那時候,就像一般的兩小無猜,不斷透過通訊軟體交換日常。我們是同屆的情侶。不是同班,但卻會每天相見。因為掃地區域的關係,那是我們每天僅有的相遇,同時也是我一天中最期待的一刻。畢業後就少了這份樂趣,卻多了以通訊軟體聊天的機會。不過好景不長,我選擇就讀公立高中,而她則是選擇半工半讀的方式延續學業。她的暑假只有僅僅十天,接著便是到校提前熟悉環境。畢竟涉及工作,也是馬虎不得。我們閒話家常的日常,漸漸變成相互報備的模式。

「休息十分鐘,剛才好累喔。」她說。

「還好嗎?會很辛苦嗎?」我問。

「不會啦!還可以。時間到了晚點再聊。」她說。

「等你!」我說。

每天大概就是重複這樣的流程。我並未不滿,只覺得她比我要更加辛苦。直到某天,她說有位學姊積極的邀她遊玩、吃飯。當時我下意識地想「沒關係呀!你開心就好。」,但是在她說那位學姊是同性戀之後我便愣了數秒。基於生物的本能,我腦內湧出了保護伴侶的念頭;但基於理性的層面,我並不能限制她的一舉一動。因此我說了句:「你開心就行。」

接下來的日子仍舊是相互報備的模式,只不過她多了個行程,叫做「晚上我要去學姊那邊玩」。理由是「朋友都過去了,留在房間很無聊」。基於上述的理性層面,我同意了。接著便是類似八點檔的劇情,沒錯,她劈腿了。

「我是不是早該察覺?」、「我做錯了什麼?」等等念頭油然而生。我獨坐階梯,眼前的景象早已模糊在我思考的同時。痛苦、悲傷等等數把冷冽的劍往我身上襲來,泣不成聲正是我當下的狀態。

「我說我好像愛上女生了。」

「我想說我在錯誤的時間選擇了你。」

「這樣你也很難受不是嗎?」

在我不斷的挽留之下,她給與我的是決絕的字句。那不是冰冷的,因為我能清楚感受到她說出口的語氣。是那麼的堅定、無奈。就像這段戀情不該發生、就像是我執迷不悟。

那天夜裡,我跪在家中的佛堂。我好像從不曾好好看過家中的菩薩模樣。是呀!人總是無藥可救才會想到神佛。我現在應該很可笑吧,走投無路之人的垂死掙扎。不是以雙手力挽狂瀾,而是求神問卜。菩薩仍是那般莊嚴,絲毫未曾動容。爐中的煙氤氳而上,在我與菩薩間形成了一道薄紗。是因為如此祢才沒看到我這般狼狽嗎?不過我終究被佛堂神聖的氣息渲染,不敢造次,而是靜靜的看著祂。企圖得到點良方,或者說是慰藉。
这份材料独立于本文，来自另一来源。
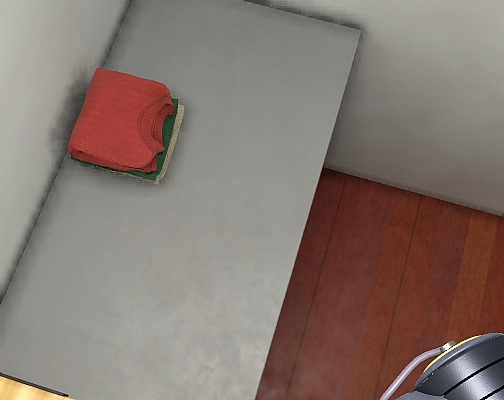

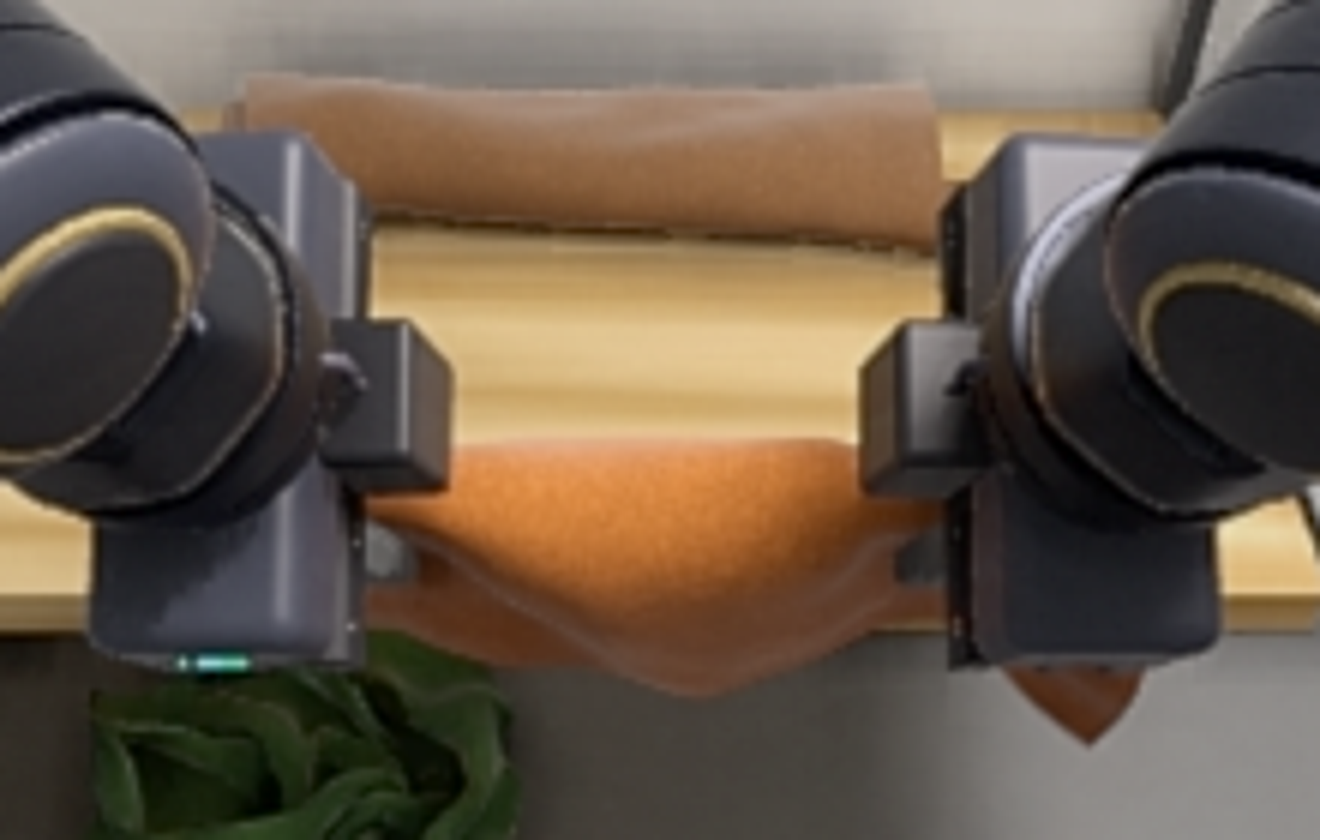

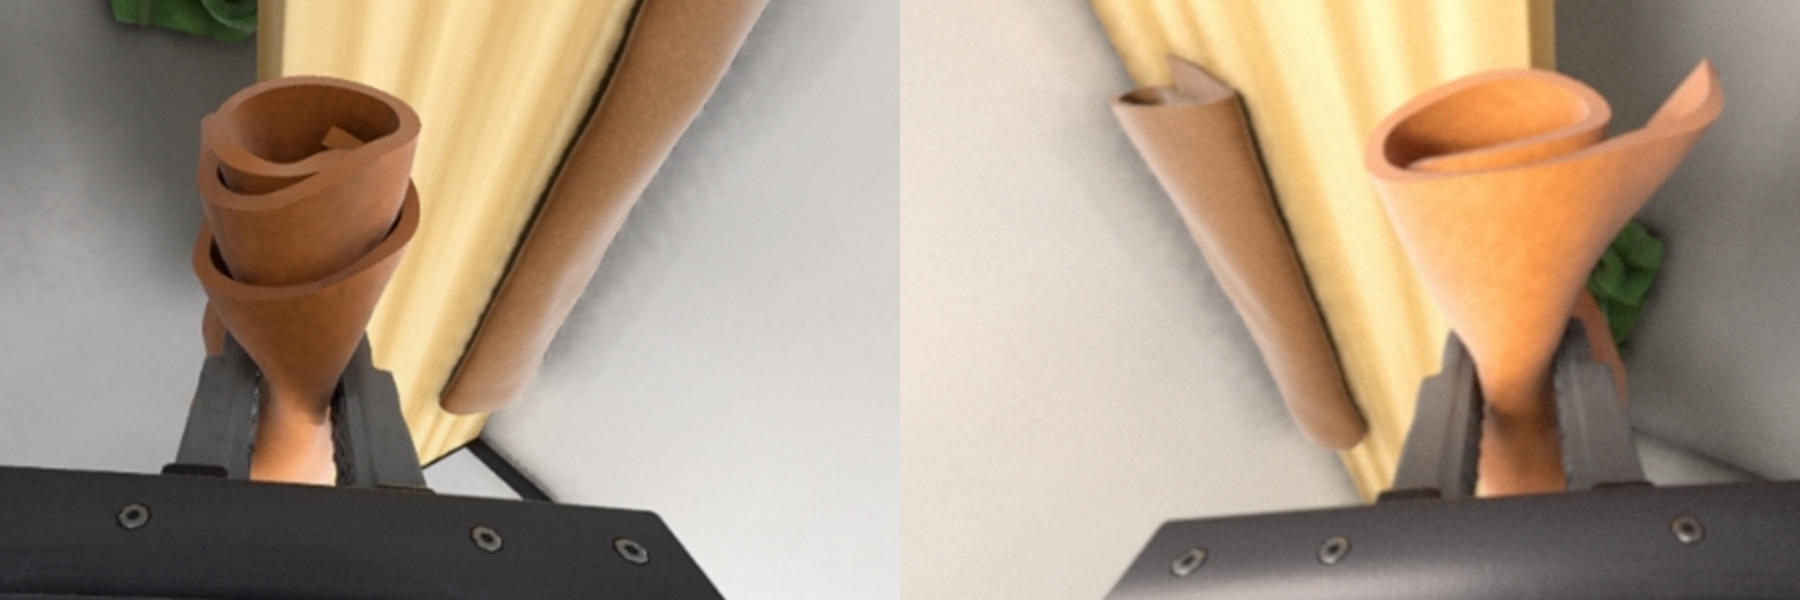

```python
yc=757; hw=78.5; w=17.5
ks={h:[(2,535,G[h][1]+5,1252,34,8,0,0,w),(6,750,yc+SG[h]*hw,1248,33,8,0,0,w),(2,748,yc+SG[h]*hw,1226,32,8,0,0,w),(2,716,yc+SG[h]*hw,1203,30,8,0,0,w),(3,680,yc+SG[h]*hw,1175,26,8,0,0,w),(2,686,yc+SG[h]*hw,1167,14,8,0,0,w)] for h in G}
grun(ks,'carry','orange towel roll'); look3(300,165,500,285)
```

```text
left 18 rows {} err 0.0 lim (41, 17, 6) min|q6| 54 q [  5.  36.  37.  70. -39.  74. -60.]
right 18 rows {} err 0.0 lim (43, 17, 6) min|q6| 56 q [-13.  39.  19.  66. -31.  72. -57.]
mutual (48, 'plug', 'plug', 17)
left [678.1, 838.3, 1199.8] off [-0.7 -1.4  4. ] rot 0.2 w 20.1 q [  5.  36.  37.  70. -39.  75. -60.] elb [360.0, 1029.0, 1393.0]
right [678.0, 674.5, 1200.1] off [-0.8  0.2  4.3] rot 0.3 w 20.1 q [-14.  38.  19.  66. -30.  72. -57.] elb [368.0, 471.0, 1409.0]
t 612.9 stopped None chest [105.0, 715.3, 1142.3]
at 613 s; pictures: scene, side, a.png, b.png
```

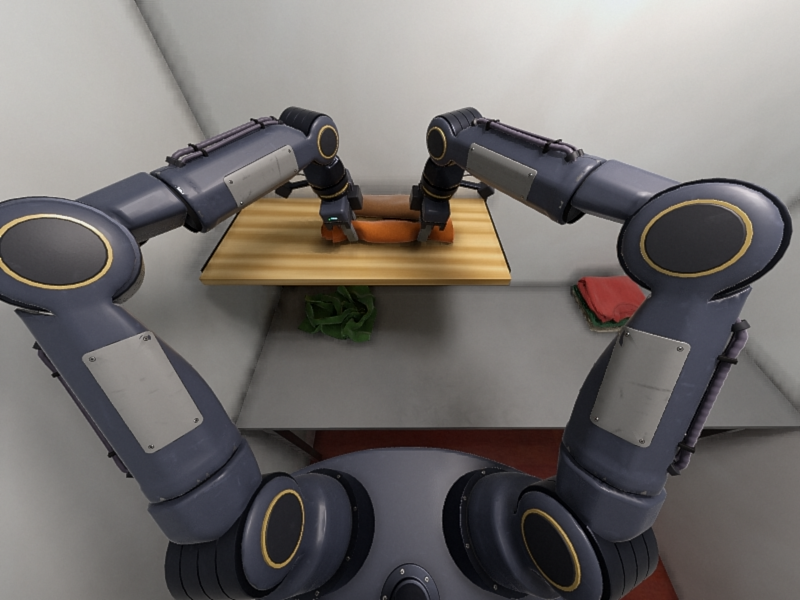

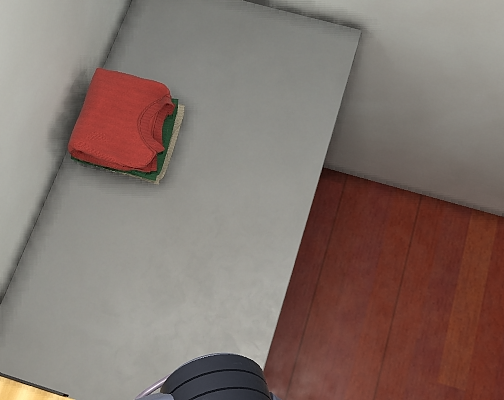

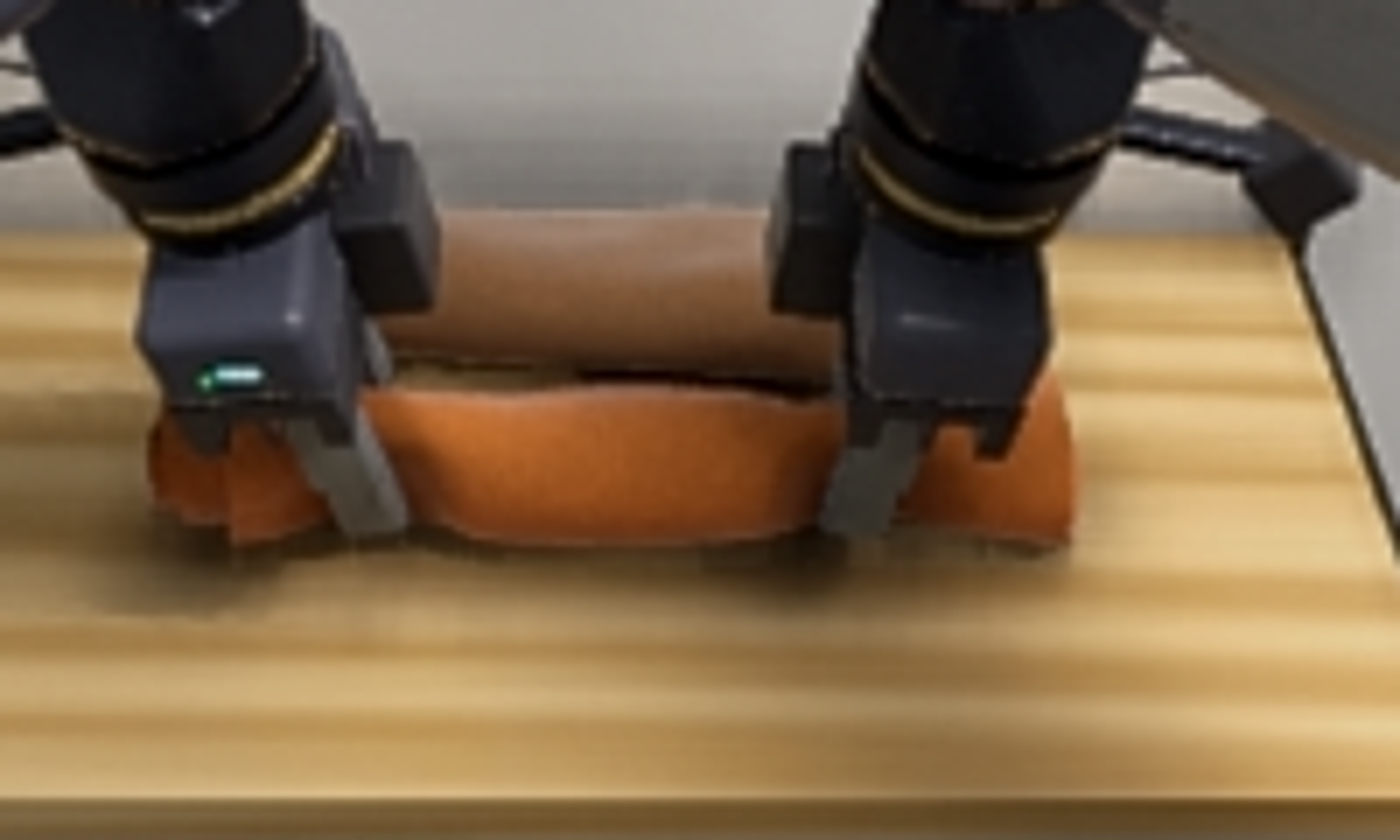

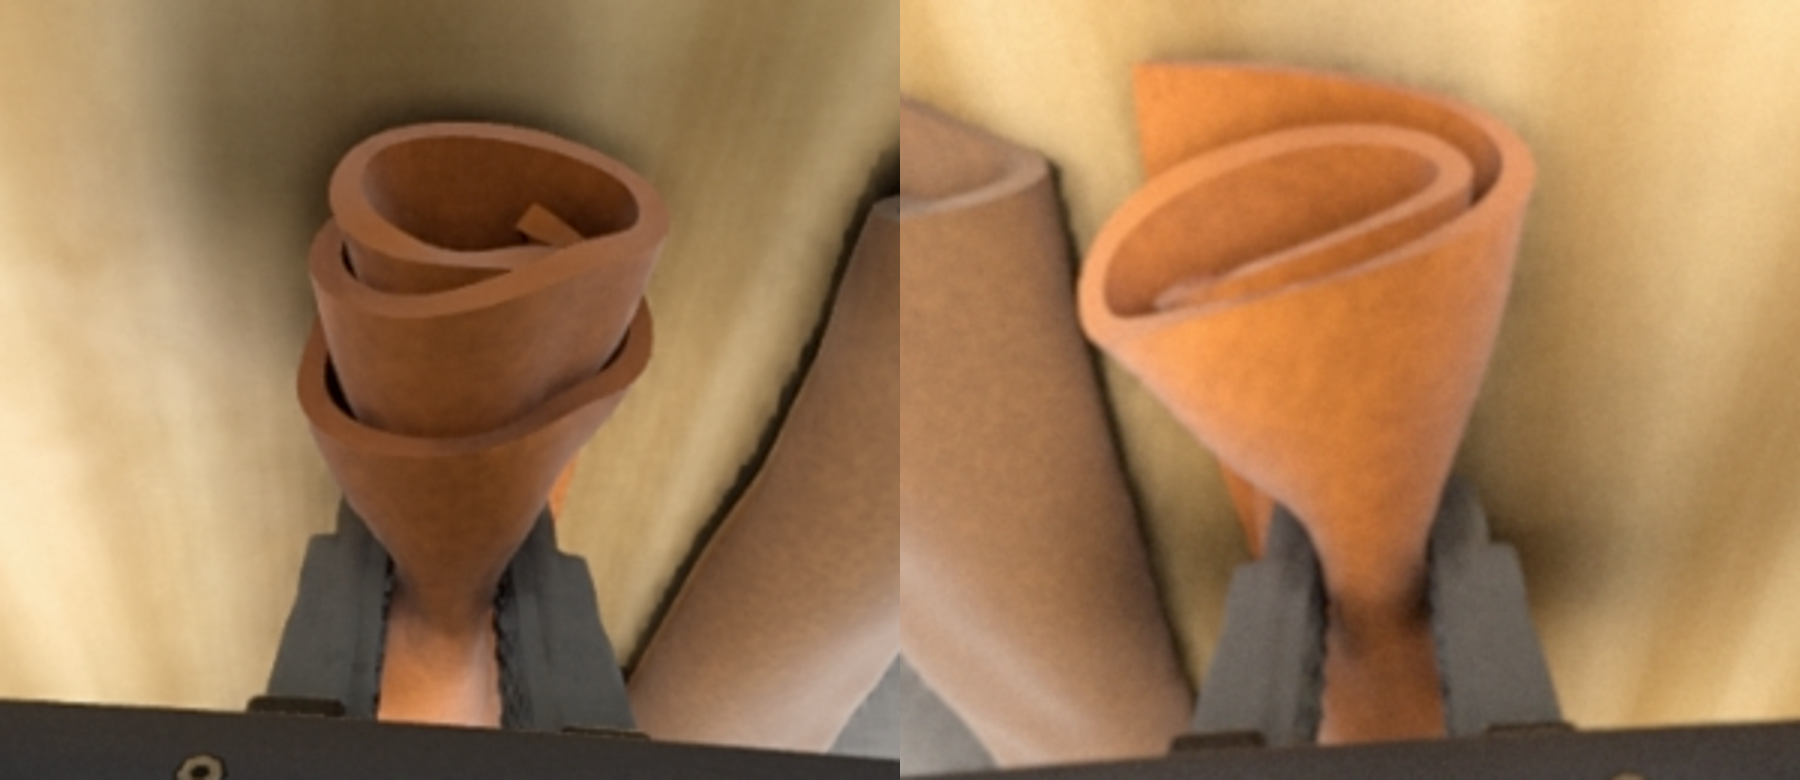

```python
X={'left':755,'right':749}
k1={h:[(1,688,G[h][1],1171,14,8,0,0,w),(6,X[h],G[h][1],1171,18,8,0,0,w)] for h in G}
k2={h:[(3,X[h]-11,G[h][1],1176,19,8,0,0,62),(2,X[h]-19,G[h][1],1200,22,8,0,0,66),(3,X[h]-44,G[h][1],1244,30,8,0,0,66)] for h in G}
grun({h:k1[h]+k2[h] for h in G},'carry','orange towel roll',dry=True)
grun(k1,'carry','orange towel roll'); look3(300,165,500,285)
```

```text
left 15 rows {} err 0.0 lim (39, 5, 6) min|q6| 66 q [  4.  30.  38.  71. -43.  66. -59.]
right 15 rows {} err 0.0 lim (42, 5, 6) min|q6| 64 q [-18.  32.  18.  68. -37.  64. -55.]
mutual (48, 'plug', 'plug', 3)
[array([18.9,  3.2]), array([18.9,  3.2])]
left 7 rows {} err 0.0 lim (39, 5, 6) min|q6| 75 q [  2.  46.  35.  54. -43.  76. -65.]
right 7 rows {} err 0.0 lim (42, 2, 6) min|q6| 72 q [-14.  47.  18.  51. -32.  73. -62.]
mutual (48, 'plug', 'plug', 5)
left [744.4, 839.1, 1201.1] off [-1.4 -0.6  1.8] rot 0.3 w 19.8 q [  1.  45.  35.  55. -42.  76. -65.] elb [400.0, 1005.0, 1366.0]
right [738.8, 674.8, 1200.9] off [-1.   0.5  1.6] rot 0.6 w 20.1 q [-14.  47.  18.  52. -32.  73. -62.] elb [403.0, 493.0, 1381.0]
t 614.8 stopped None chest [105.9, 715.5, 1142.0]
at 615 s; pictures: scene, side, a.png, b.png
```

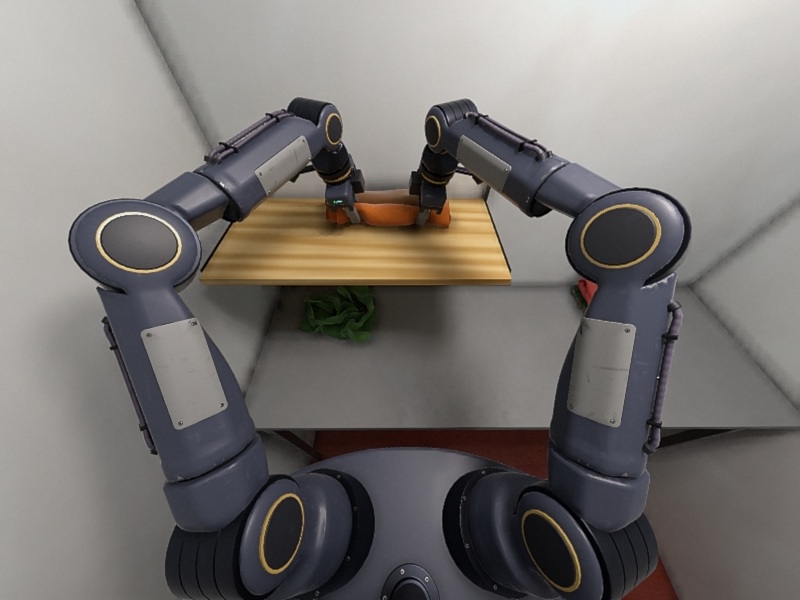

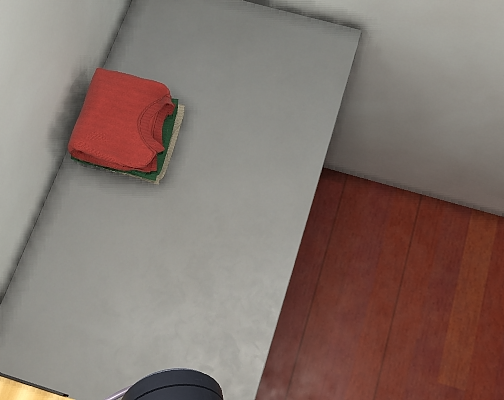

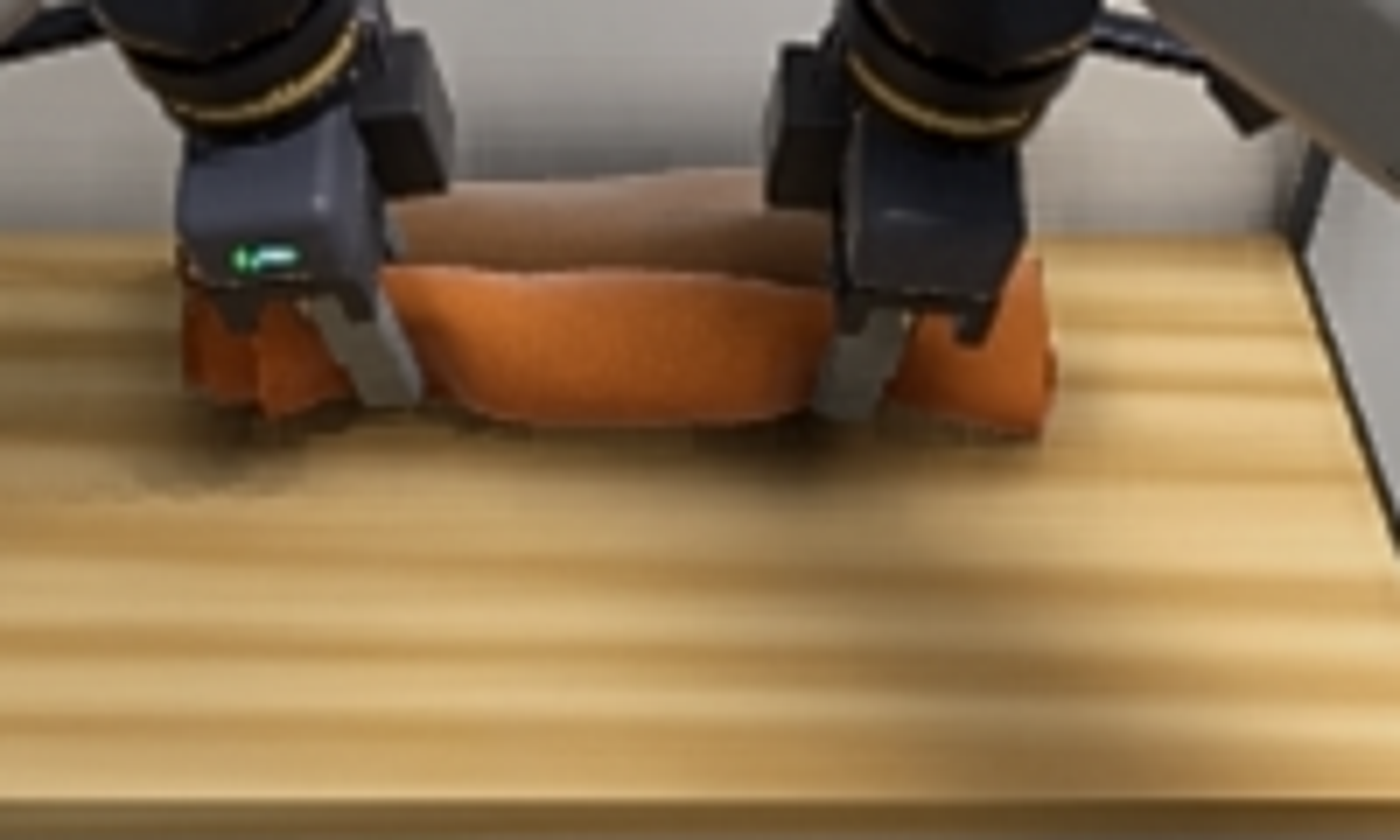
如今,她真的開心了嗎?我不得而知。至少知道離開我當時應當是開心的吧。透過社群軟體,我知曉她目前交了個男朋友,看起來過得還算幸福。而我,就那樣吧。不過現在看來,我還是不願埋怨她。就只是段往事吧,我是這麼想的。這段往事提醒著我,在一段感情中,只有一方想維持是行不通的。雙方的體諒與交流才是真諦。時過境遷,所謂過去,早已成了過去。對於這段感情我不後悔。要不是這段感情,我可能也無法了解什麼才是自己真正想要的。而現在我能做的,是好好活著,然後學習好好生活。